I'm still not sure what takes up most of their time.
To answer this question straightforwardly, for educational purposes and without getting into the question of how much time is left over afterward:
Hunting: requires hours and hours of patiently doing nothing but stalking game. After you kill something you need to gut and dress it, and find a way to haul it home. Then you need to smoke or salt the portion that you can't eat immediately.
Farming: read Farmer Boy or Tess of the d'Urbervilles to get an idea. Plowing, plowing, plowing, marking, planting, harrowing until the crop can hold the field, then reaping and threshing. And haymaking. And training the animals. And maintaining your equipment. And milking the cows and goats, and searching for eggs. You want to eat a chicken for dinner? Kill it, gut it, pluck the feathers, then cook it.
Tending fires: it doesn't take very long to mend a fire, but it does have to be done many times throughout the day. By the way, the fire throws a ton of soot and ash into the air. Anything that is sitting out in your house will need to be cleaned frequently.

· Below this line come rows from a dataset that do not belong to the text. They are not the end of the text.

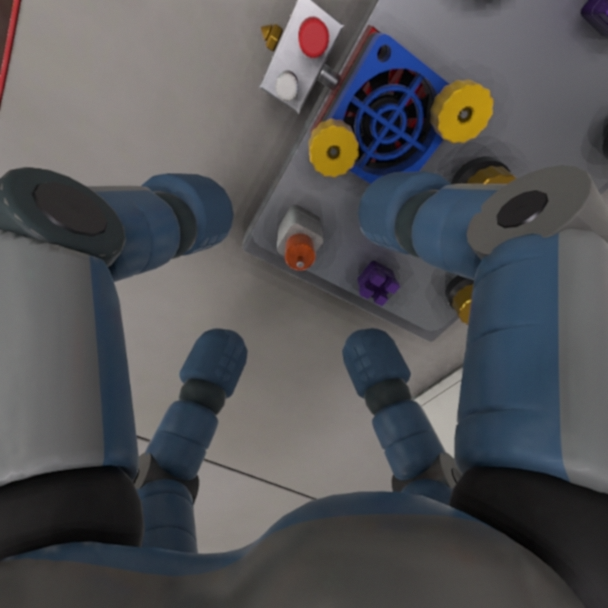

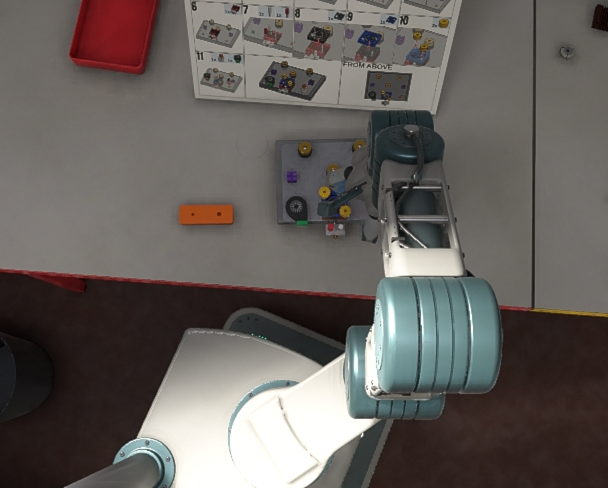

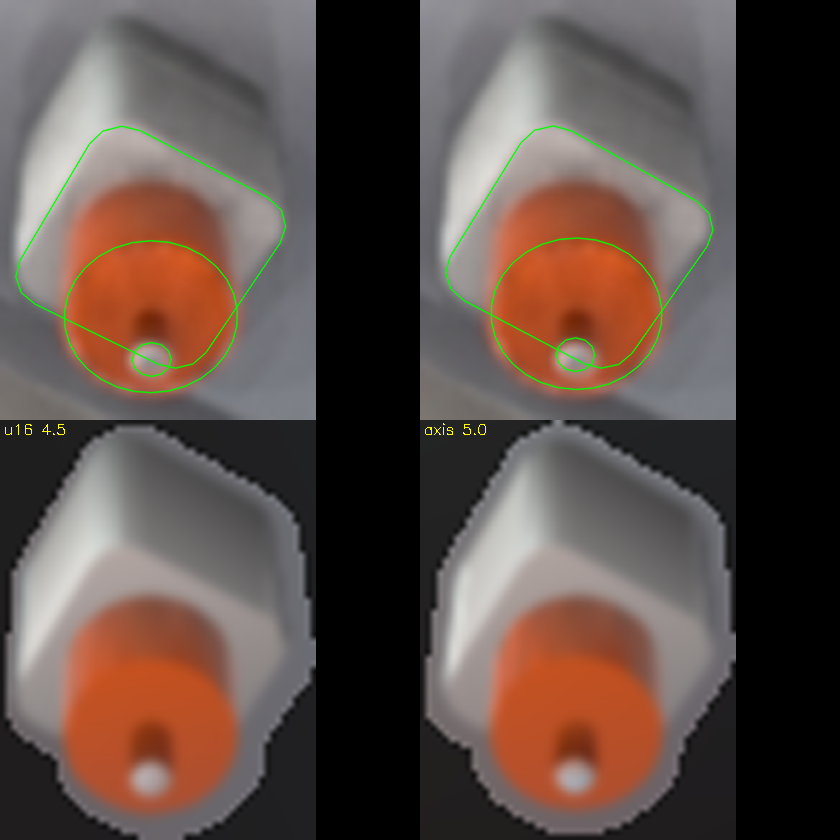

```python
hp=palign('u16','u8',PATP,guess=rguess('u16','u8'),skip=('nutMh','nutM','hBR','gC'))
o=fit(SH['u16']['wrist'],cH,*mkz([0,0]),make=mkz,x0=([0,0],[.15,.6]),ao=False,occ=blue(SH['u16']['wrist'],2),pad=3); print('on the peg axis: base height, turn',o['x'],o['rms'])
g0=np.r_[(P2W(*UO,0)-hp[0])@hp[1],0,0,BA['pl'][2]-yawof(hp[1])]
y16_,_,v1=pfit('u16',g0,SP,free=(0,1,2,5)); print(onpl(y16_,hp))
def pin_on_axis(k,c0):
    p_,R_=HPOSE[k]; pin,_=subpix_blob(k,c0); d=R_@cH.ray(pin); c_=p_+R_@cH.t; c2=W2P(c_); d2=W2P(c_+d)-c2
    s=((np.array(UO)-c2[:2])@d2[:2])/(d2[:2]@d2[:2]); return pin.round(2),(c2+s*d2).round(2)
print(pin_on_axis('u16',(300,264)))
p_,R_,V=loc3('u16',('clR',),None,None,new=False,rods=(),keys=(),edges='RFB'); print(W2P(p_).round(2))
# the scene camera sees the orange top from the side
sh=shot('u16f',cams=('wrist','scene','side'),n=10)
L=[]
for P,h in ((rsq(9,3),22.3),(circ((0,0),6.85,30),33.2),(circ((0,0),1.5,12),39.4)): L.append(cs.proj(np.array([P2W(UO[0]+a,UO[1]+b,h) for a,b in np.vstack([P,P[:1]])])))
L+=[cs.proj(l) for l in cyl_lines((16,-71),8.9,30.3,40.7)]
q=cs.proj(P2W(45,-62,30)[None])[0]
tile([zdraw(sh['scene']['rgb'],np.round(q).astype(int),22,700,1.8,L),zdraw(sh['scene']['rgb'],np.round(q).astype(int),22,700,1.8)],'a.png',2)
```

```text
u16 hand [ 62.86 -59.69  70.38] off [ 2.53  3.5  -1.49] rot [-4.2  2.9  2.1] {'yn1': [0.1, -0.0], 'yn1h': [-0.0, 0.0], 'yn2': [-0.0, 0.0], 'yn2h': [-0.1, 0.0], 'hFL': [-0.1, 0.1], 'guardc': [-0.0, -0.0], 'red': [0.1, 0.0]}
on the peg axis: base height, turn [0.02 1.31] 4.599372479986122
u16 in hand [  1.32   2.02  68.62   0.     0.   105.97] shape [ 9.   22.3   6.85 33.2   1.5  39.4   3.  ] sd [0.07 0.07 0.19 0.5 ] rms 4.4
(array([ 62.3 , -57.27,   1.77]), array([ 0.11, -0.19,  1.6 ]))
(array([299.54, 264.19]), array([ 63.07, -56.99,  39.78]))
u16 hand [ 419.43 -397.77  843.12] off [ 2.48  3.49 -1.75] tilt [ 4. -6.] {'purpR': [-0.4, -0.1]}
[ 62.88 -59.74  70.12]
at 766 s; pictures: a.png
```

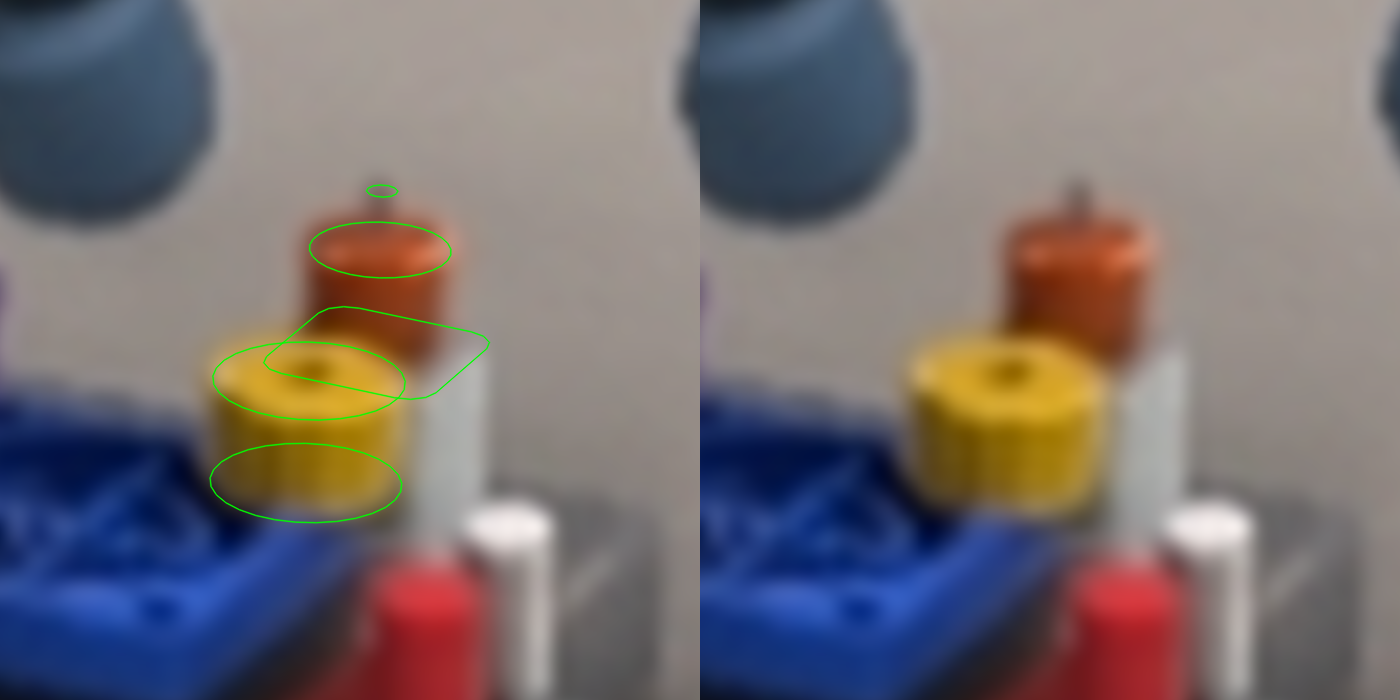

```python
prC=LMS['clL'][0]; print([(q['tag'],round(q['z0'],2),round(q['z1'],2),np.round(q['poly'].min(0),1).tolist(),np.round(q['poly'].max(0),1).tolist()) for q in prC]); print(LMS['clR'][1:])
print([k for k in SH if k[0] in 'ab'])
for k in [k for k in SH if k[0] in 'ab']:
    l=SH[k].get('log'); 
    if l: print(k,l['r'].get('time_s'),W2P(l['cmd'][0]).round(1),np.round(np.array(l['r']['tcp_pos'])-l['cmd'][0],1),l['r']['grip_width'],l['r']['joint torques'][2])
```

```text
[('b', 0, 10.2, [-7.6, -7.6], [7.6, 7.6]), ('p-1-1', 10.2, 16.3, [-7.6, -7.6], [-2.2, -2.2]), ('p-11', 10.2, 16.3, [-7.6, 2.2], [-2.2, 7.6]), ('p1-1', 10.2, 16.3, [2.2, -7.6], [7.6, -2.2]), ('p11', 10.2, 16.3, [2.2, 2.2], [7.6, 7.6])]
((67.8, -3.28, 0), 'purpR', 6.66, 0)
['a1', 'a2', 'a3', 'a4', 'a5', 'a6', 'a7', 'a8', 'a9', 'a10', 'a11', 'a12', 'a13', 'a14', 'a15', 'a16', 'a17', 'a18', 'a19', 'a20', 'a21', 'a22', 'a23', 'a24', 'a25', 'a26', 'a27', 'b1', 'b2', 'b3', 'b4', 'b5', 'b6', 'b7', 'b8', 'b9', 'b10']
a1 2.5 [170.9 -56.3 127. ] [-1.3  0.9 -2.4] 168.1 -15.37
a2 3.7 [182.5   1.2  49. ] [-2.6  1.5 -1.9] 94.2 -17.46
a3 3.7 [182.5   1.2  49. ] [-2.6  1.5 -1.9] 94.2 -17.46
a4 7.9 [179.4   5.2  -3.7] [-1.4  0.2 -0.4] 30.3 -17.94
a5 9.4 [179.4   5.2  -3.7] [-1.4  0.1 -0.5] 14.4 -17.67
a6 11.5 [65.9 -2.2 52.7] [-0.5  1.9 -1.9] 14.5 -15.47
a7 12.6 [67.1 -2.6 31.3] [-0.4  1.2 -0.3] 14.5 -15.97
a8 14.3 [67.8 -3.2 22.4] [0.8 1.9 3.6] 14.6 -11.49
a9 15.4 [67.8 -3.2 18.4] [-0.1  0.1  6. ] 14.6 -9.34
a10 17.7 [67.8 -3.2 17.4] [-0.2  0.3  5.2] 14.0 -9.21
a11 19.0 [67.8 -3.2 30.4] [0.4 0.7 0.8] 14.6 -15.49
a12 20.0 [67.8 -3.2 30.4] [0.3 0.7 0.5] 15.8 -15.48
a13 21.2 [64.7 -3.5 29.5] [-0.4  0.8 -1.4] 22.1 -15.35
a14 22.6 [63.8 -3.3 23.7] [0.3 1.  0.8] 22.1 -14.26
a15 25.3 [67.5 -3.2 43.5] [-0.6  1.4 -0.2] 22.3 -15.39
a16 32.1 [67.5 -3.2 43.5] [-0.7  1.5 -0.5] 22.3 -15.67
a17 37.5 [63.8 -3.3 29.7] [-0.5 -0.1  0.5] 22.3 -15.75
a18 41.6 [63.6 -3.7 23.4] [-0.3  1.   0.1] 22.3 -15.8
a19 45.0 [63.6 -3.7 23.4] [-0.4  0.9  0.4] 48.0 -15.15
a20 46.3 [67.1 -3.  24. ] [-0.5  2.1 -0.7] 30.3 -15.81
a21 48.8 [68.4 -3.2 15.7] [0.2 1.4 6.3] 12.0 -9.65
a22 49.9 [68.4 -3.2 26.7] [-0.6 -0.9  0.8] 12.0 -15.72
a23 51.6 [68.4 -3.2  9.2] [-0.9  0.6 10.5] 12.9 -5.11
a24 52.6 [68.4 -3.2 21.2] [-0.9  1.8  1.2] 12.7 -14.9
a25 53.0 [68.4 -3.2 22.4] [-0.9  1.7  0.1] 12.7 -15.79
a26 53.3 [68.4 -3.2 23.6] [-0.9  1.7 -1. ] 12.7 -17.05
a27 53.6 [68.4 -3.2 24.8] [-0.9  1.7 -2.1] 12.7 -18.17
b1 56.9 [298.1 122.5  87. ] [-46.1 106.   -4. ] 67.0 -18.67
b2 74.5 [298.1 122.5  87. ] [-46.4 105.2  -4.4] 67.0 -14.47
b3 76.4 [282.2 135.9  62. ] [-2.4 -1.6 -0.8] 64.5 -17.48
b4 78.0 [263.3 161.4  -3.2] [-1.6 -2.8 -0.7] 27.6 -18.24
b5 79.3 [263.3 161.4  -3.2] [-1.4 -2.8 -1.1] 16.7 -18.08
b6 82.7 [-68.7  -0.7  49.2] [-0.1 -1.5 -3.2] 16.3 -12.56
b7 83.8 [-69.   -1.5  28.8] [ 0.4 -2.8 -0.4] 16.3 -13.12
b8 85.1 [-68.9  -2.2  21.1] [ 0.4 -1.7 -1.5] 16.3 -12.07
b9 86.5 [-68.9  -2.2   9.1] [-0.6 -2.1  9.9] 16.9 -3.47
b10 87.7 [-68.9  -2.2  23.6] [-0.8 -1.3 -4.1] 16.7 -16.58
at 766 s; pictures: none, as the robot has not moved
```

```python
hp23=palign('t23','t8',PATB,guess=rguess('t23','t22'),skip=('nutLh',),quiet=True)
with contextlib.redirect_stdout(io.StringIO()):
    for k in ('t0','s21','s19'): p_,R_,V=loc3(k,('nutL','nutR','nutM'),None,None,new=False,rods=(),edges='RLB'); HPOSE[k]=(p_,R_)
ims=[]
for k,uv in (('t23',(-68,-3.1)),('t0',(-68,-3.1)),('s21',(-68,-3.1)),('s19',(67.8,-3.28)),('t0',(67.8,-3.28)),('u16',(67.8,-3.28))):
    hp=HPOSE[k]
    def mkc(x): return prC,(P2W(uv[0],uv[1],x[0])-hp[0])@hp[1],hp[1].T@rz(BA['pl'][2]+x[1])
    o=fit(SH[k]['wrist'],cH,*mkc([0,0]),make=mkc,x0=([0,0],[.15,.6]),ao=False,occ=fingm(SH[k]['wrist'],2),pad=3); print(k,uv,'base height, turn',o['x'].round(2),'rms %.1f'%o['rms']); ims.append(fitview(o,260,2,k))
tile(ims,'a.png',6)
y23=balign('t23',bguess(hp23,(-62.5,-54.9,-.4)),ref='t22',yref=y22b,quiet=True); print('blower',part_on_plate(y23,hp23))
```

Laundry: as said before, a backbreaking and time-consuming process when you have to agitate, wring, rinse, wring, hang and then--because nothing is wrinkle-resistant--press every item by hand.
Clothing: cotton wasn't used for clothing until after the cotton 'gin was invented in 1793. People's clothing was sewn skins, wool, or various other plant fibers, principally nettles and flax.
Wool: besides tending the sheep (shepherd boys and their knitting), you have to shear it, wash it, card it, comb it, spin it--oh wait, you want two-ply yarn? spin the second ply, then spin them together--be washed again, dyed, warp the loom, weave the cloth, shrink it, full it, and then you get to start sewing your garment.
Flax: grow the crop, cut it, let it rot, break it, hackle it, spin it, warp your loom, weave it, shrink it, let it bleach, then you get to start sewing your garment.
And don't forget that there were no synthetic fibers, so things didn't last nearly as long as they do now. I have knit many pairs of socks out of 100% wool yarn. You can wear them for 10-20 total days before they develop holes, which have to be darned. By the way, it takes several hours to knit a sock. Then you have to knit the other one.
Grain: does your community have a water, wind, or ox-driven mill? If not, people are grinding every single bite of grain by hand. If so, they are spending hours transporting the grain and flour in between their homes or storehouses and the mill.
Also, you are cutting firewood or peat, making candles, making soap, baking bread, tending roasts, gathering medicines and dyestuffs, taking veeeeryyy sllloowwww animal-driven trips everywhere you need to go, and struggling with equipment that requires far more upkeep and breaks down far more often than modern materials do. For instant, do your people cook? All of their pots and pans need to be scoured regularly to remove poisonous corrosion. Do they drive wagons? Wheels and axles break constantly. Do they drive the wagons across waterways? Hope there are some nice bridges, or there will be times of year when those trips simply aren't possible.
And all of this assumes your infrastructure is in place. Somebody had to cut and trim the trees, hew or split them, level the ground, build a foundation, build the structure, and maintain a waterproof roof. Ever tried to cut a tree with an axe? It's really a drag. You want stone castles? Lordy be. Let's quarry stone without explosives. Fuuunnnn.
I am ignoring specialty crafts like blacksmithing, glassblowing, and pottery, here. Never mind obtaining the raw materials for them. That bog iron isn't just sitting around waiting for you to smelt it.
In short, there was a lot to do. Really a lot. When the Victorian times came around, being a clerk at a standing desk for 14 hours a day, 6 days a week, seemed like an easy life, compared to living in the country.